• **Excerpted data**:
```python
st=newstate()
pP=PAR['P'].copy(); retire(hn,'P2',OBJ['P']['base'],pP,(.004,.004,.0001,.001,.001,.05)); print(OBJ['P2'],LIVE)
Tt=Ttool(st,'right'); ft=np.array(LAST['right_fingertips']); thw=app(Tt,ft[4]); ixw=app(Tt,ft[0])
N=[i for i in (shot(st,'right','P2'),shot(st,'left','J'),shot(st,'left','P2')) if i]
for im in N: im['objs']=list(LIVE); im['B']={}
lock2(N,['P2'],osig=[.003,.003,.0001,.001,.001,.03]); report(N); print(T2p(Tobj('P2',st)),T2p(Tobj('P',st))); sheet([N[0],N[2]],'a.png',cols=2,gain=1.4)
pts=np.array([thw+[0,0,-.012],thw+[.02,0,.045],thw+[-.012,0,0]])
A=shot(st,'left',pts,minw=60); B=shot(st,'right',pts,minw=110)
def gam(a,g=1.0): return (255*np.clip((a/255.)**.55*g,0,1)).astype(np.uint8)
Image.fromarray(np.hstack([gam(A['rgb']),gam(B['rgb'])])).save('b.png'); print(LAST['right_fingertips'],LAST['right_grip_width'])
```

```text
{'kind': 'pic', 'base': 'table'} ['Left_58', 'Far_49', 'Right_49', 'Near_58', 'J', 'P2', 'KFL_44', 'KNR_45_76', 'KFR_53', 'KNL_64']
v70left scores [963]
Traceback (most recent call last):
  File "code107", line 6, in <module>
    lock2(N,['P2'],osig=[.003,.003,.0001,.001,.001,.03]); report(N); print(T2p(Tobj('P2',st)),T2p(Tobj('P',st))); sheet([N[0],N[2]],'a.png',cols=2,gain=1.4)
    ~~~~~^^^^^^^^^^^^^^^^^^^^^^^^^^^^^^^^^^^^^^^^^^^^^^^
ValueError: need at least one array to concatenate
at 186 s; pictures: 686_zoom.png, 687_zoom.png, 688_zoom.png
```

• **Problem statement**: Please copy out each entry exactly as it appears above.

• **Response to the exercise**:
```python
st=newstate()
pP=PAR['P'].copy(); retire(hn,'P2',OBJ['P']['base'],pP,(.004,.004,.0001,.001,.001,.05)); print(OBJ['P2'],LIVE)
Tt=Ttool(st,'right'); ft=np.array(LAST['right_fingertips']); thw=app(Tt,ft[4]); ixw=app(Tt,ft[0])
N=[i for i in (shot(st,'right','P2'),shot(st,'left','J'),shot(st,'left','P2')) if i]
for im in N: im['objs']=list(LIVE); im['B']={}
lock2(N,['P2'],osig=[.003,.003,.0001,.001,.001,.03]); report(N); print(T2p(Tobj('P2',st)),T2p(Tobj('P',st))); sheet([N[0],N[2]],'a.png',cols=2,gain=1.4)
pts=np.array([thw+[0,0,-.012],thw+[.02,0,.045],thw+[-.012,0,0]])
A=shot(st,'left',pts,minw=60); B=shot(st,'right',pts,minw=110)
def gam(a,g=1.0): return (255*np.clip((a/255.)**.55*g,0,1)).astype(np.uint8)
Image.fromarray(np.hstack([gam(A['rgb']),gam(B['rgb'])])).save('b.png'); print(LAST['right_fingertips'],LAST['right_grip_width'])
```

```text
{'kind': 'pic', 'base': 'table'} ['Left_58', 'Far_49', 'Right_49', 'Near_58', 'J', 'P2', 'KFL_44', 'KNR_45_76', 'KFR_53', 'KNL_64']
v70left scores [963]
Traceback (most recent call last):
  File "code107", line 6, in <module>
    lock2(N,['P2'],osig=[.003,.003,.0001,.001,.001,.03]); report(N); print(T2p(Tobj('P2',st)),T2p(Tobj('P',st))); sheet([N[0],N[2]],'a.png',cols=2,gain=1.4)
    ~~~~~^^^^^^^^^^^^^^^^^^^^^^^^^^^^^^^^^^^^^^^^^^^^^^^
ValueError: need at least one array to concatenate
at 186 s; pictures: 686_zoom.png, 687_zoom.png, 688_zoom.png
```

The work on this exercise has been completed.